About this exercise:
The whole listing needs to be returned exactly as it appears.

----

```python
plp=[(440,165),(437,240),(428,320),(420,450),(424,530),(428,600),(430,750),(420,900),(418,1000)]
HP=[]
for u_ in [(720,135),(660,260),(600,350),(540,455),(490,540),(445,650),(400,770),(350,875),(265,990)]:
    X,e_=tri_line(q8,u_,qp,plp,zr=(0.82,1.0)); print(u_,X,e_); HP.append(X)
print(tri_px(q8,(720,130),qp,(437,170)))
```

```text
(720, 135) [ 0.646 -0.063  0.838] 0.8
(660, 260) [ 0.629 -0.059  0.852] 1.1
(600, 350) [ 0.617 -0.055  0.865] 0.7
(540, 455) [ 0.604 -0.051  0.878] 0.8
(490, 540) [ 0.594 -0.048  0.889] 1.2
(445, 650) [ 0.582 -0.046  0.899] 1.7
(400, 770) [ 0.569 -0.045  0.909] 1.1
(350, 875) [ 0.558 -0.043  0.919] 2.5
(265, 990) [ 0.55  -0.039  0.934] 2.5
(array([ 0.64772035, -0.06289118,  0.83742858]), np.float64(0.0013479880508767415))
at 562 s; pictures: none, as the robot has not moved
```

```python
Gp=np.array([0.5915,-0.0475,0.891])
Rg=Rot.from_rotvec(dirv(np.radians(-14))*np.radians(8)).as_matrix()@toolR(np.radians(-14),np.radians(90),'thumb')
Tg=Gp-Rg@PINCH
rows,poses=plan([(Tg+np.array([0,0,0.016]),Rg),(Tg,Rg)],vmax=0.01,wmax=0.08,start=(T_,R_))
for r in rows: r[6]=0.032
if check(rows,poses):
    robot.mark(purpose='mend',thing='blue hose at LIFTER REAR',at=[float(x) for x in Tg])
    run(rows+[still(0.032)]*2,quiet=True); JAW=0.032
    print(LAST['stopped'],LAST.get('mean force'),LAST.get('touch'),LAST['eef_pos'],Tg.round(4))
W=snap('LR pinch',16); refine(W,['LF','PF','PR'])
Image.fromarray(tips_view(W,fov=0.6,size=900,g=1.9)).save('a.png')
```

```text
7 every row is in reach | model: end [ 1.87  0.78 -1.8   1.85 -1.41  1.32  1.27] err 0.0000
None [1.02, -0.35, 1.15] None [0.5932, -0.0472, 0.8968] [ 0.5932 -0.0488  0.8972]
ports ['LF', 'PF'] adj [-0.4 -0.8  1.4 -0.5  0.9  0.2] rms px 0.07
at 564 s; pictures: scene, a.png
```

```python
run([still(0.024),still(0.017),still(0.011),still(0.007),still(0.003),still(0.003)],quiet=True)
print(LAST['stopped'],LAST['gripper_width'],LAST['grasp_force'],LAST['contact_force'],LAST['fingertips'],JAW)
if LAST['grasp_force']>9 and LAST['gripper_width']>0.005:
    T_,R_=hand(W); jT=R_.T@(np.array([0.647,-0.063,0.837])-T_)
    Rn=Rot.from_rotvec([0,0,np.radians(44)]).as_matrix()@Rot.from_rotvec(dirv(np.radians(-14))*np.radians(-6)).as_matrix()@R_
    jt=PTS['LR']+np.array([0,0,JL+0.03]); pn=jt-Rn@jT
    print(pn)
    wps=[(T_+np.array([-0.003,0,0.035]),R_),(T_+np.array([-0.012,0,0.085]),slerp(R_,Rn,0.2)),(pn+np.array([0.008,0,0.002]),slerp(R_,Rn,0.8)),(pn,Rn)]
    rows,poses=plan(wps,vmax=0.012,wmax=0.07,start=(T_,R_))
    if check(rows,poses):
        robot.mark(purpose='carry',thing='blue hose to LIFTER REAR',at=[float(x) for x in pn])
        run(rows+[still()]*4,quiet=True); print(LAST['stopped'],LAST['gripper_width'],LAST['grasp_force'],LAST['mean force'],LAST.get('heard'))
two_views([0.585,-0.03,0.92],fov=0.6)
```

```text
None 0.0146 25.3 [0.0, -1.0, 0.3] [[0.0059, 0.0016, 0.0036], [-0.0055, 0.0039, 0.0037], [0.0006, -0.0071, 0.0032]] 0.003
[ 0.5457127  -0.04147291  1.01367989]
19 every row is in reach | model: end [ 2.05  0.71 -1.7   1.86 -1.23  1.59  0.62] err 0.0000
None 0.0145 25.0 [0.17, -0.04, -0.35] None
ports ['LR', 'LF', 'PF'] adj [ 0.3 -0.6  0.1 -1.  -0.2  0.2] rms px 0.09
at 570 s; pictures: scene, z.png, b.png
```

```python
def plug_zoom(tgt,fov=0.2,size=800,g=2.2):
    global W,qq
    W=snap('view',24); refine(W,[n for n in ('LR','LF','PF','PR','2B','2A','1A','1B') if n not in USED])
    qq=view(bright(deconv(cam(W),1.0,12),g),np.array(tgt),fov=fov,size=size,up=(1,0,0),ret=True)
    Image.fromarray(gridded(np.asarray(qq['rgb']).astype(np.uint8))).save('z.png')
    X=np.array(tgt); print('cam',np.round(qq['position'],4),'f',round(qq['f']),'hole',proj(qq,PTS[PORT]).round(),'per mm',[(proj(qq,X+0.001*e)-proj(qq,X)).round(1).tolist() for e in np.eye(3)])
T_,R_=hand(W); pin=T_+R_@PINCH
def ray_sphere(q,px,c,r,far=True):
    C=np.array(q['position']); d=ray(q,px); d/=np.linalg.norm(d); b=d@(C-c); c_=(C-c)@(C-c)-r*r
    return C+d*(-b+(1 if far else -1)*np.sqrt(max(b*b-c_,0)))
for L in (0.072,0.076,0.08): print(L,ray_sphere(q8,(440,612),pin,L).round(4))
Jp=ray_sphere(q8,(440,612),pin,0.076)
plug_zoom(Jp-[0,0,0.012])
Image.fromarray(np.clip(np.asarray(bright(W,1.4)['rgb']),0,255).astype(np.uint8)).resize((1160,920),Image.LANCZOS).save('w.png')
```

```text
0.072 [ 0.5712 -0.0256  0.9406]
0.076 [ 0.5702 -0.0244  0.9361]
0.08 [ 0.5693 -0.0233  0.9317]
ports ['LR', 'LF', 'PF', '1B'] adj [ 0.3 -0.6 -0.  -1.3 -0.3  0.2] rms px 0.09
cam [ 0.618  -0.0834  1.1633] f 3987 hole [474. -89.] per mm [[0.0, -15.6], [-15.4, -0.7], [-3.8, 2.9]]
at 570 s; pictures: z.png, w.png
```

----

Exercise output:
```python
plp=[(440,165),(437,240),(428,320),(420,450),(424,530),(428,600),(430,750),(420,900),(418,1000)]
HP=[]
for u_ in [(720,135),(660,260),(600,350),(540,455),(490,540),(445,650),(400,770),(350,875),(265,990)]:
    X,e_=tri_line(q8,u_,qp,plp,zr=(0.82,1.0)); print(u_,X,e_); HP.append(X)
print(tri_px(q8,(720,130),qp,(437,170)))
```

```text
(720, 135) [ 0.646 -0.063  0.838] 0.8
(660, 260) [ 0.629 -0.059  0.852] 1.1
(600, 350) [ 0.617 -0.055  0.865] 0.7
(540, 455) [ 0.604 -0.051  0.878] 0.8
(490, 540) [ 0.594 -0.048  0.889] 1.2
(445, 650) [ 0.582 -0.046  0.899] 1.7
(400, 770) [ 0.569 -0.045  0.909] 1.1
(350, 875) [ 0.558 -0.043  0.919] 2.5
(265, 990) [ 0.55  -0.039  0.934] 2.5
(array([ 0.64772035, -0.06289118,  0.83742858]), np.float64(0.0013479880508767415))
at 562 s; pictures: none, as the robot has not moved
```

```python
Gp=np.array([0.5915,-0.0475,0.891])
Rg=Rot.from_rotvec(dirv(np.radians(-14))*np.radians(8)).as_matrix()@toolR(np.radians(-14),np.radians(90),'thumb')
Tg=Gp-Rg@PINCH
rows,poses=plan([(Tg+np.array([0,0,0.016]),Rg),(Tg,Rg)],vmax=0.01,wmax=0.08,start=(T_,R_))
for r in rows: r[6]=0.032
if check(rows,poses):
    robot.mark(purpose='mend',thing='blue hose at LIFTER REAR',at=[float(x) for x in Tg])
    run(rows+[still(0.032)]*2,quiet=True); JAW=0.032
    print(LAST['stopped'],LAST.get('mean force'),LAST.get('touch'),LAST['eef_pos'],Tg.round(4))
W=snap('LR pinch',16); refine(W,['LF','PF','PR'])
Image.fromarray(tips_view(W,fov=0.6,size=900,g=1.9)).save('a.png')
```

```text
7 every row is in reach | model: end [ 1.87  0.78 -1.8   1.85 -1.41  1.32  1.27] err 0.0000
None [1.02, -0.35, 1.15] None [0.5932, -0.0472, 0.8968] [ 0.5932 -0.0488  0.8972]
ports ['LF', 'PF'] adj [-0.4 -0.8  1.4 -0.5  0.9  0.2] rms px 0.07
at 564 s; pictures: scene, a.png
```

```python
run([still(0.024),still(0.017),still(0.011),still(0.007),still(0.003),still(0.003)],quiet=True)
print(LAST['stopped'],LAST['gripper_width'],LAST['grasp_force'],LAST['contact_force'],LAST['fingertips'],JAW)
if LAST['grasp_force']>9 and LAST['gripper_width']>0.005:
    T_,R_=hand(W); jT=R_.T@(np.array([0.647,-0.063,0.837])-T_)
    Rn=Rot.from_rotvec([0,0,np.radians(44)]).as_matrix()@Rot.from_rotvec(dirv(np.radians(-14))*np.radians(-6)).as_matrix()@R_
    jt=PTS['LR']+np.array([0,0,JL+0.03]); pn=jt-Rn@jT
    print(pn)
    wps=[(T_+np.array([-0.003,0,0.035]),R_),(T_+np.array([-0.012,0,0.085]),slerp(R_,Rn,0.2)),(pn+np.array([0.008,0,0.002]),slerp(R_,Rn,0.8)),(pn,Rn)]
    rows,poses=plan(wps,vmax=0.012,wmax=0.07,start=(T_,R_))
    if check(rows,poses):
        robot.mark(purpose='carry',thing='blue hose to LIFTER REAR',at=[float(x) for x in pn])
        run(rows+[still()]*4,quiet=True); print(LAST['stopped'],LAST['gripper_width'],LAST['grasp_force'],LAST['mean force'],LAST.get('heard'))
two_views([0.585,-0.03,0.92],fov=0.6)
```

```text
None 0.0146 25.3 [0.0, -1.0, 0.3] [[0.0059, 0.0016, 0.0036], [-0.0055, 0.0039, 0.0037], [0.0006, -0.0071, 0.0032]] 0.003
[ 0.5457127  -0.04147291  1.01367989]
19 every row is in reach | model: end [ 2.05  0.71 -1.7   1.86 -1.23  1.59  0.62] err 0.0000
None 0.0145 25.0 [0.17, -0.04, -0.35] None
ports ['LR', 'LF', 'PF'] adj [ 0.3 -0.6  0.1 -1.  -0.2  0.2] rms px 0.09
at 570 s; pictures: scene, z.png, b.png
```

```python
def plug_zoom(tgt,fov=0.2,size=800,g=2.2):
    global W,qq
    W=snap('view',24); refine(W,[n for n in ('LR','LF','PF','PR','2B','2A','1A','1B') if n not in USED])
    qq=view(bright(deconv(cam(W),1.0,12),g),np.array(tgt),fov=fov,size=size,up=(1,0,0),ret=True)
    Image.fromarray(gridded(np.asarray(qq['rgb']).astype(np.uint8))).save('z.png')
    X=np.array(tgt); print('cam',np.round(qq['position'],4),'f',round(qq['f']),'hole',proj(qq,PTS[PORT]).round(),'per mm',[(proj(qq,X+0.001*e)-proj(qq,X)).round(1).tolist() for e in np.eye(3)])
T_,R_=hand(W); pin=T_+R_@PINCH
def ray_sphere(q,px,c,r,far=True):
    C=np.array(q['position']); d=ray(q,px); d/=np.linalg.norm(d); b=d@(C-c); c_=(C-c)@(C-c)-r*r
    return C+d*(-b+(1 if far else -1)*np.sqrt(max(b*b-c_,0)))
for L in (0.072,0.076,0.08): print(L,ray_sphere(q8,(440,612),pin,L).round(4))
Jp=ray_sphere(q8,(440,612),pin,0.076)
plug_zoom(Jp-[0,0,0.012])
Image.fromarray(np.clip(np.asarray(bright(W,1.4)['rgb']),0,255).astype(np.uint8)).resize((1160,920),Image.LANCZOS).save('w.png')
```

```text
0.072 [ 0.5712 -0.0256  0.9406]
0.076 [ 0.5702 -0.0244  0.9361]
0.08 [ 0.5693 -0.0233  0.9317]
ports ['LR', 'LF', 'PF', '1B'] adj [ 0.3 -0.6 -0.  -1.3 -0.3  0.2] rms px 0.09
cam [ 0.618  -0.0834  1.1633] f 3987 hole [474. -89.] per mm [[0.0, -15.6], [-15.4, -0.7], [-3.8, 2.9]]
at 570 s; pictures: z.png, w.png
```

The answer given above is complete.